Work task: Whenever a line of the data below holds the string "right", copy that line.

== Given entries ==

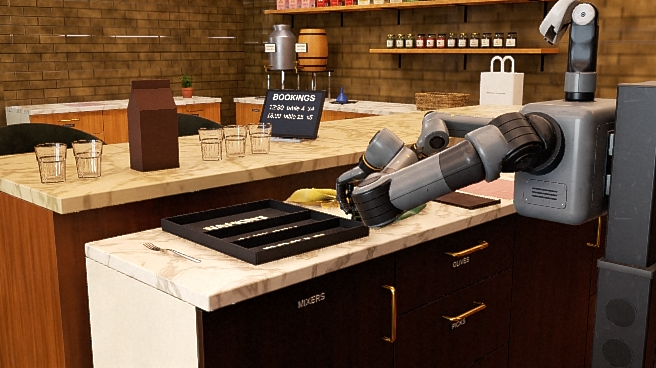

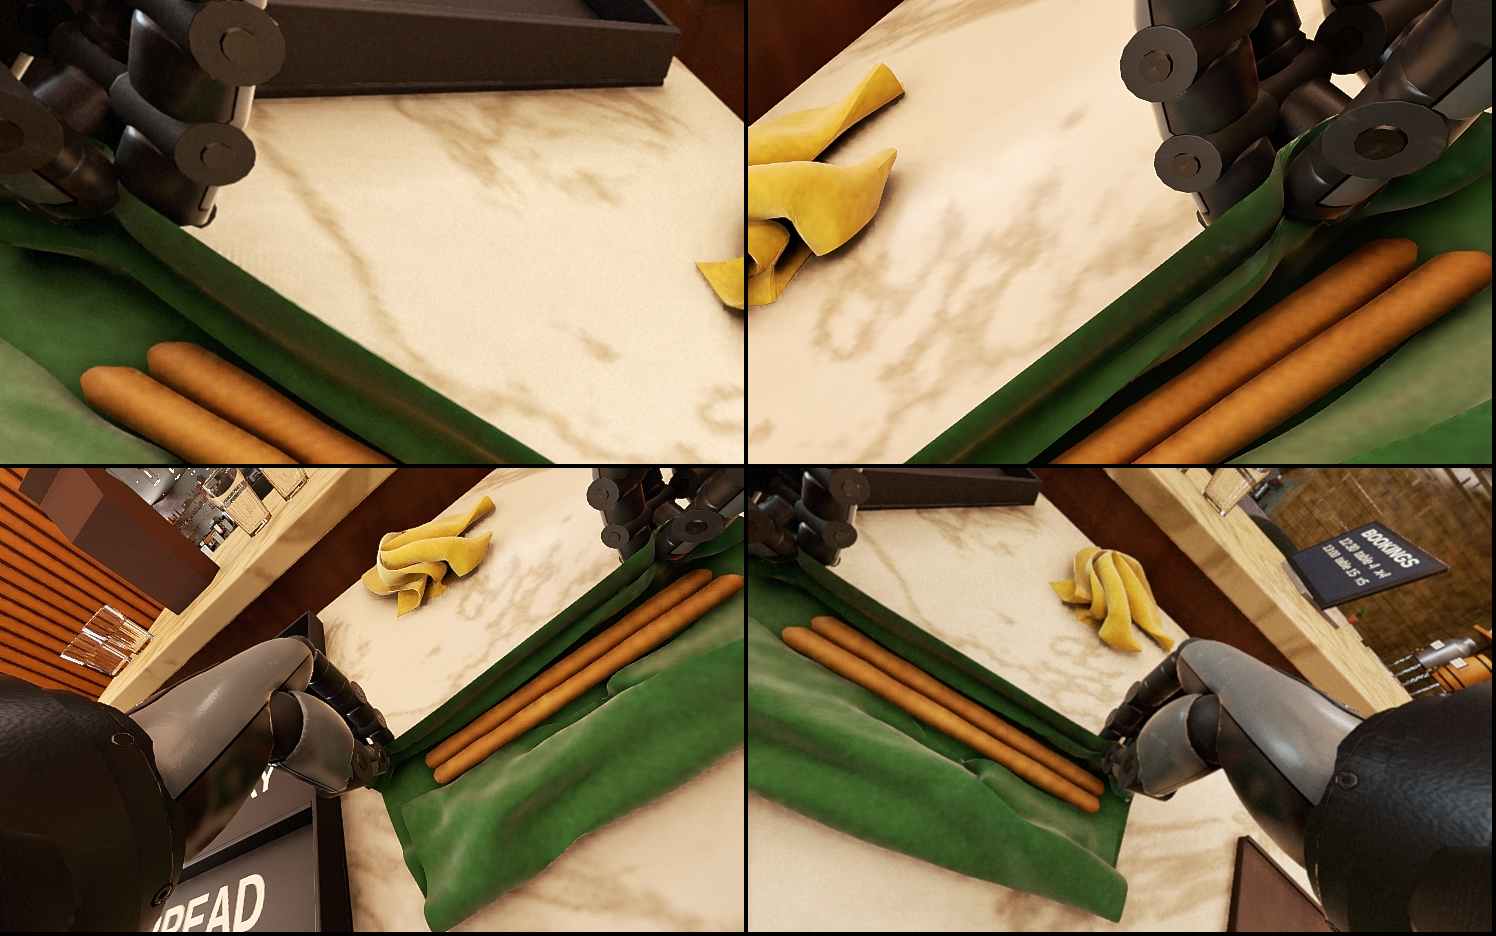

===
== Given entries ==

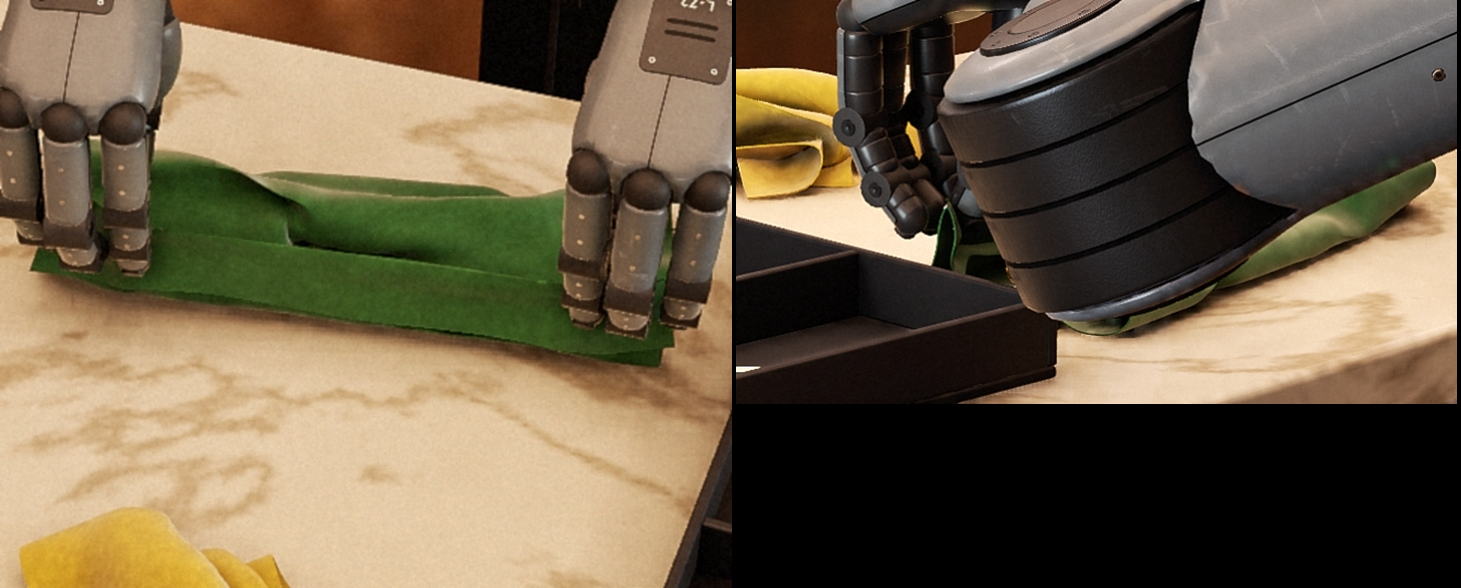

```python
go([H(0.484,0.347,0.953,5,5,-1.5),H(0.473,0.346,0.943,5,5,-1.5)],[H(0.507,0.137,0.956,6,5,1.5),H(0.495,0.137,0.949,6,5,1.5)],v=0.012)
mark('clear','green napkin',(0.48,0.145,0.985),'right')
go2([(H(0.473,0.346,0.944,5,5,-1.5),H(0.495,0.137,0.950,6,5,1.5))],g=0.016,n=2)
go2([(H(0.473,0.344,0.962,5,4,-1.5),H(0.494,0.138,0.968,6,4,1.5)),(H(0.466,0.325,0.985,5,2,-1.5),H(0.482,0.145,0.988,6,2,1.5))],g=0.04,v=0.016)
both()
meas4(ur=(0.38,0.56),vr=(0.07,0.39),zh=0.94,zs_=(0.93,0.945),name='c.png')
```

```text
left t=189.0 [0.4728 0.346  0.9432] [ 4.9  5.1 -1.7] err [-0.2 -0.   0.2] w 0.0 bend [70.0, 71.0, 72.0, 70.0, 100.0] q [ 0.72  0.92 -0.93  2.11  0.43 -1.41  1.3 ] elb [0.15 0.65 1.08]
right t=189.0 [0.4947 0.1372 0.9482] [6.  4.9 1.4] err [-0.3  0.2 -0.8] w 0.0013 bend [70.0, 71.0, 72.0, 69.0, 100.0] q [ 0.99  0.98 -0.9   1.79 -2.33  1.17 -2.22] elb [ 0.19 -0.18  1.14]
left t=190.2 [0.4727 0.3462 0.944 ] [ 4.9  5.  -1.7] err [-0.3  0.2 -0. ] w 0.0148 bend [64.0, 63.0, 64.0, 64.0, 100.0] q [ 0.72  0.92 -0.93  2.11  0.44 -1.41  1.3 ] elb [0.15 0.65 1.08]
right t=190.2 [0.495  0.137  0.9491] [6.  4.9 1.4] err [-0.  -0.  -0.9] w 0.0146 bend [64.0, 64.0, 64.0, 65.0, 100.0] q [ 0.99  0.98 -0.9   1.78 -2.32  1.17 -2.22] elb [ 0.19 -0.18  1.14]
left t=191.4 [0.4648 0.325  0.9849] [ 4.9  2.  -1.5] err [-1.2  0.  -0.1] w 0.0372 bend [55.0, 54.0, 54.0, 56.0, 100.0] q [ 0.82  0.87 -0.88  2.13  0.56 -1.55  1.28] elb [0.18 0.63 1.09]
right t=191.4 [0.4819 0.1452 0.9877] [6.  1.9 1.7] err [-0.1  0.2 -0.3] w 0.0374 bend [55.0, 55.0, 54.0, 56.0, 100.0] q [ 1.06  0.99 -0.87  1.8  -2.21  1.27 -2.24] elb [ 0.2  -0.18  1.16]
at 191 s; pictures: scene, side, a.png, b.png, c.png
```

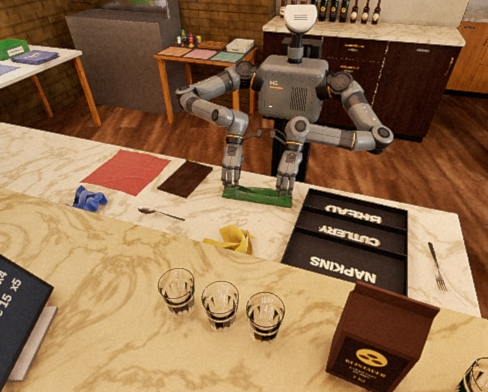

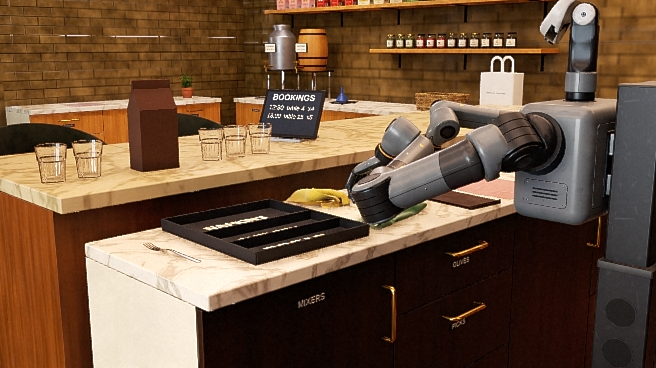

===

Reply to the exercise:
mark('clear','green napkin',(0.48,0.145,0.985),'right')
right t=189.0 [0.4947 0.1372 0.9482] [6.  4.9 1.4] err [-0.3  0.2 -0.8] w 0.0013 bend [70.0, 71.0, 72.0, 69.0, 100.0] q [ 0.99  0.98 -0.9   1.79 -2.33  1.17 -2.22] elb [ 0.19 -0.18  1.14]
right t=190.2 [0.495  0.137  0.9491] [6.  4.9 1.4] err [-0.  -0.  -0.9] w 0.0146 bend [64.0, 64.0, 64.0, 65.0, 100.0] q [ 0.99  0.98 -0.9   1.78 -2.32  1.17 -2.22] elb [ 0.19 -0.18  1.14]
right t=191.4 [0.4819 0.1452 0.9877] [6.  1.9 1.7] err [-0.1  0.2 -0.3] w 0.0374 bend [55.0, 55.0, 54.0, 56.0, 100.0] q [ 1.06  0.99 -0.87  1.8  -2.21  1.27 -2.24] elb [ 0.2  -0.18  1.16]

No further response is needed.